Après cette pièce, Corneille aborde un genre d'écrits tout différents. Longtemps, malgré ses sentiments chrétiens, son talent avait eu, dans la plupart de ses œuvres, un caractère tout profane. Dans Polyeucte, il avait réussi à réunir les plus intéressantes conceptions dramatiques à l'expression la plus élevée de la foi et de la ferveur. Dans Théodore, il avait espéré de remporter de nouveau un triomphe si difficile; mais la nature du sujet avait été un obstacle insurmontable, même pour un poëte de génie. Il ne voulait cependant pas renoncer à revêtir des ornements de la poésie les pensées religieuses qui se présentaient souvent à son esprit et dans lesquelles ses anciens et vénérés maîtres ne cessaient de l'entretenir. Ce fut sans grand'peine assurément qu'il se laissa persuader par des Pères jésuites de ses amis d'entreprendre la traduction en vers de l'Imitation de Jésus-Christ; et le 15 novembre 1651 il en faisait paraître les vingt premiers chapitres. Pendant qu'ils étaient accueillis avec faveur et même avec enthousiasme par tous ceux qui se réjouissaient de cet éclatant témoignage de la profonde piété du grand poëte, on fit à Pertharite (1652) la plus «mauvaise réception[91].» Les circonstances politiques et la misère générale n'étaient alors guère favorables au théâtre, et Scarron ne faisait que se rendre l'écho de l'opinion publique en disant dans son Épître chagrine:
Rien n'est plus pauvre que la scène
Qu'on vit opulente autrefois,
Quoique le plaisir de nos rois.
Il n'est saltimbanque en la place
Qui mieux ses affaires ne fasse
Que le meilleur comédien,
Soit françois, soit italien.
De Corneille les comédies,
Si magnifiques, si hardies,
De jour en jour baissent de prix.
(Les Œuvres de M. Scarron, 1668, tome I, p. 16.)
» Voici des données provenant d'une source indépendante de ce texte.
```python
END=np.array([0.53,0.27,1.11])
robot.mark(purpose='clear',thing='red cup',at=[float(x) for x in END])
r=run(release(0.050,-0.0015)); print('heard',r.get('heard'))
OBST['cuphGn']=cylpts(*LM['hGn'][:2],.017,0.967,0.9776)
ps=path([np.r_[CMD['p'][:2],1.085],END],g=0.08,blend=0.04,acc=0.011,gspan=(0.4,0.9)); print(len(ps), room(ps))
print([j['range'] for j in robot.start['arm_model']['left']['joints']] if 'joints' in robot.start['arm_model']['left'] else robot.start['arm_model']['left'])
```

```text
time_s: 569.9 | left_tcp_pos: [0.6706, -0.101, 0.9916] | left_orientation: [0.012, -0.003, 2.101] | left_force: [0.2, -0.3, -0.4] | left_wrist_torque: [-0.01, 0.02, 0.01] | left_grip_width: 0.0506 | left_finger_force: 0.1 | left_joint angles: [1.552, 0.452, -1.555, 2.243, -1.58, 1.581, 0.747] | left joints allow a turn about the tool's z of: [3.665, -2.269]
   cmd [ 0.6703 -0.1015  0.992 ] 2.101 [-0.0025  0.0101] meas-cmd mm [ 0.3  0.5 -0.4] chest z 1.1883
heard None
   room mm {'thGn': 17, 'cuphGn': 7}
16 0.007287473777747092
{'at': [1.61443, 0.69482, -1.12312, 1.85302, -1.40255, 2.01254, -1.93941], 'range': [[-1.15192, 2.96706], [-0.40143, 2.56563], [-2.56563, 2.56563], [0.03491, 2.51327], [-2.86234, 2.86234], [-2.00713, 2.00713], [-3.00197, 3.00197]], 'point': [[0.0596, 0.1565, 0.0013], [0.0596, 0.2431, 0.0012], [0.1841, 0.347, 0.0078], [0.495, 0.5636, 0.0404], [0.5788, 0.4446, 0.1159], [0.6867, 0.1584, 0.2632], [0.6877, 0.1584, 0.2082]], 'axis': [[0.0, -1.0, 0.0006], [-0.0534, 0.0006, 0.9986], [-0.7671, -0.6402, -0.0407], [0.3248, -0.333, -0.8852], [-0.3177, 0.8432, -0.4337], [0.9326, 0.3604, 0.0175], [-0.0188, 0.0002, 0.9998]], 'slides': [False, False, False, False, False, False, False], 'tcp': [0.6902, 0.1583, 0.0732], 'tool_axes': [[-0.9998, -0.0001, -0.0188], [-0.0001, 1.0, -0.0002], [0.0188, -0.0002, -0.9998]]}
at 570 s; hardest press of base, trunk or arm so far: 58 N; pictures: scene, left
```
Corneille lui-même s'exprime ainsi dans l'avis Au lecteur de Pertharite[92]: «Il est temps.... que des préceptes de mon Horace je ne songe plus à pratiquer que celui-ci:
Solve senescentem mature sanus equum, ne
Peccet ad extremum ridendus et ilia ducat[93].»
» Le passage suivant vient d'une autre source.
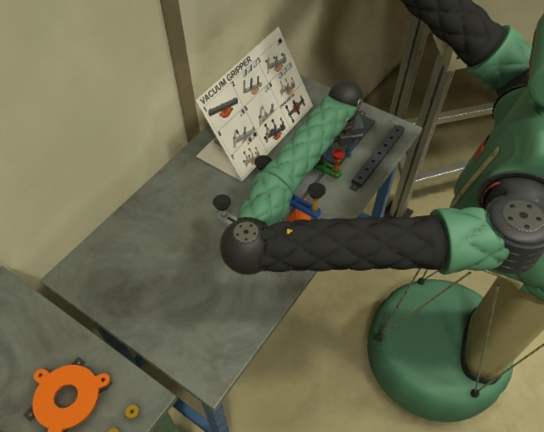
Bien des années plus tard, lorsqu'après un long éloignement Corneille était revenu au théâtre, un écrivain sans mérite, qui a été du moins pour lui un sincère ami, et à qui cette amitié a fait écrire par hasard quelques pages naturelles et convaincues, l'abbé de Pure, faisait ainsi l'éloge de cette résolution:
«Puisque le plaisir est l'objet naturel et primitif des spectacles, sitôt qu'on s'aperçoit que l'on ne plaît plus, il faut que le poëte fasse judicieusement sa retraite, qu'il se résolve de bonne foi à quitter une place qu'il ne peut tenir, et qu'à l'exemple d'un ancien, il cesse par raison, sans attendre de s'y voir forcé par sa foiblesse. Nous avons vu de nos jours une pareille résolution qui a passé pour exemplaire, et dont le souvenir a plu même après la dédite et la contrevention; mais c'est toujours beaucoup d'avoir pu la former, et la vanité qui ne nous quitte point ne nous laisse pas souvent cette liberté de reconnoître et encore moins d'avouer nos défauts[94].»